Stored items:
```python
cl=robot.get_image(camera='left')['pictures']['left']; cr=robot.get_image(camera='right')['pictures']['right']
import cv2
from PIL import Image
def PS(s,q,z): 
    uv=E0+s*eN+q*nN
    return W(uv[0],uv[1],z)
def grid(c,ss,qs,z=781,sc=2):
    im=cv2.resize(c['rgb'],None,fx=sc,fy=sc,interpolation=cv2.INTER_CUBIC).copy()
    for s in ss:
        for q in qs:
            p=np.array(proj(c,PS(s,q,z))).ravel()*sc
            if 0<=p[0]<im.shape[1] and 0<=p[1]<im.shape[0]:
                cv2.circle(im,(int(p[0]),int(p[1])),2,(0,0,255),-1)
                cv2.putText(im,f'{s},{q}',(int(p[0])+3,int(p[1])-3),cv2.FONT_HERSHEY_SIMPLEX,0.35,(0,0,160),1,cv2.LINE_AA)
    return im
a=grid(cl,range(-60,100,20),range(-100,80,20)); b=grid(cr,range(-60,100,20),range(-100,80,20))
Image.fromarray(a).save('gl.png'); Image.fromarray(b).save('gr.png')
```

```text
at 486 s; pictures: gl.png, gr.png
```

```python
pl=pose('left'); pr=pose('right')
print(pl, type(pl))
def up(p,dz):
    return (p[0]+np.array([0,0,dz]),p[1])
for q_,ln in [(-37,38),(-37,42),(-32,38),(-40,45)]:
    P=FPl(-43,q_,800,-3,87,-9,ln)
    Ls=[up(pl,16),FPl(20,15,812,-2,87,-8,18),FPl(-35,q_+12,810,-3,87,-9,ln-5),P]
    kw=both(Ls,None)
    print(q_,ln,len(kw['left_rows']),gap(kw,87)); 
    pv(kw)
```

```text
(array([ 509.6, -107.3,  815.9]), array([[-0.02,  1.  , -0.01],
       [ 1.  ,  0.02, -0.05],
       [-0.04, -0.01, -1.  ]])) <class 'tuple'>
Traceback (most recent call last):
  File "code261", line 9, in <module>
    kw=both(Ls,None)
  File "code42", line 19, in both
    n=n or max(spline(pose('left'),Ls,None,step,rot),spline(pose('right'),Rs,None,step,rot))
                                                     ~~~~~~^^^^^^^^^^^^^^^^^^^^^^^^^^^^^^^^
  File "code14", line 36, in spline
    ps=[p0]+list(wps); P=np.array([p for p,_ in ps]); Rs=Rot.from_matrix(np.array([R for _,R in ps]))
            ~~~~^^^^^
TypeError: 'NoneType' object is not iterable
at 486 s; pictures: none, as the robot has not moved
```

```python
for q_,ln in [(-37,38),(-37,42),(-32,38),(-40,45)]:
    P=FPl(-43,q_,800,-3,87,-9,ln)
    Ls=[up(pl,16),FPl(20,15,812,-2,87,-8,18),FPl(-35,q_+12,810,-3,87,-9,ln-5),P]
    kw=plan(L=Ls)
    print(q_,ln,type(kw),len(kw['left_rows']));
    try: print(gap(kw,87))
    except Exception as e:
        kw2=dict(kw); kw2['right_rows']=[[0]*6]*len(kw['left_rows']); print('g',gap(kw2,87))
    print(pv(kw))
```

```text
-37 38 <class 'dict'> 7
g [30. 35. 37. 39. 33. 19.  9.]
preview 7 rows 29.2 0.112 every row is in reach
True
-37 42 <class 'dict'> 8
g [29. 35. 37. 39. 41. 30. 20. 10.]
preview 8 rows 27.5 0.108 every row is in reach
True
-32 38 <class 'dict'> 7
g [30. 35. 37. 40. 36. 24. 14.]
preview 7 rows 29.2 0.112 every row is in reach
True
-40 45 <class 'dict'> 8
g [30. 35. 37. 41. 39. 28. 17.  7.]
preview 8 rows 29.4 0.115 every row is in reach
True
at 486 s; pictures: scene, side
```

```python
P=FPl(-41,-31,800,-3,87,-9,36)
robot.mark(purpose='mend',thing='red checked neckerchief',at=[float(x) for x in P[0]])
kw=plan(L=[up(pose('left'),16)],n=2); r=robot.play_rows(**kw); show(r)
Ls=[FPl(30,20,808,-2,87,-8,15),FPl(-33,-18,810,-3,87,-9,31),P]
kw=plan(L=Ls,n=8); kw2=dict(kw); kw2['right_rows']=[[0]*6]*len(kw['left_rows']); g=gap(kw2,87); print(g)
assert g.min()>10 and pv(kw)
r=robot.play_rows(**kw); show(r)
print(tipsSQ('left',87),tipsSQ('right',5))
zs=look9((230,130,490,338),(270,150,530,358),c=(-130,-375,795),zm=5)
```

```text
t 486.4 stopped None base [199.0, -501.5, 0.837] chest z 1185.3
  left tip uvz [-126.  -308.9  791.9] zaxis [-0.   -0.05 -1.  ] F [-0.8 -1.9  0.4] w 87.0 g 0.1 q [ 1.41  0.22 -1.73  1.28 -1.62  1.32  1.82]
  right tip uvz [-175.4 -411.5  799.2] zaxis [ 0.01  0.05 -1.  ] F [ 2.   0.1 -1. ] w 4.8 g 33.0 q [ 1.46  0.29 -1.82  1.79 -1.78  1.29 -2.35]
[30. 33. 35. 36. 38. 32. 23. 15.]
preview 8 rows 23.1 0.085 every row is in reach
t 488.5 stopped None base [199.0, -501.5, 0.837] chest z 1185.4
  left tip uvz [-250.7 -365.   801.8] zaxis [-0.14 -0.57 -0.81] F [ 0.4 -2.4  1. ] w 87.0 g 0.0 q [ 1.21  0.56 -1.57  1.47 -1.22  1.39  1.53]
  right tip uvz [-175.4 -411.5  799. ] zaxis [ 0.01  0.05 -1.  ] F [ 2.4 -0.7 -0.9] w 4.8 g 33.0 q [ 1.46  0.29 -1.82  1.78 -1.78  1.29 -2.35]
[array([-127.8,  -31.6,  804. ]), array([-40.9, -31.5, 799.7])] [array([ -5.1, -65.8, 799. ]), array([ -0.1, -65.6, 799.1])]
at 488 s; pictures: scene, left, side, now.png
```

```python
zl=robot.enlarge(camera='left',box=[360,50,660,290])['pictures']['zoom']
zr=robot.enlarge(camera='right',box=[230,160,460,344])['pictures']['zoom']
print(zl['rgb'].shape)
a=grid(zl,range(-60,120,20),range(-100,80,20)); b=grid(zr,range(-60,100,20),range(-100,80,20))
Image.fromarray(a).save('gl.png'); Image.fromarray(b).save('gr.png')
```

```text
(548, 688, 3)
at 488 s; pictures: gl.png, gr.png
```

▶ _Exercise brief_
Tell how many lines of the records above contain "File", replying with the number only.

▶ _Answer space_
3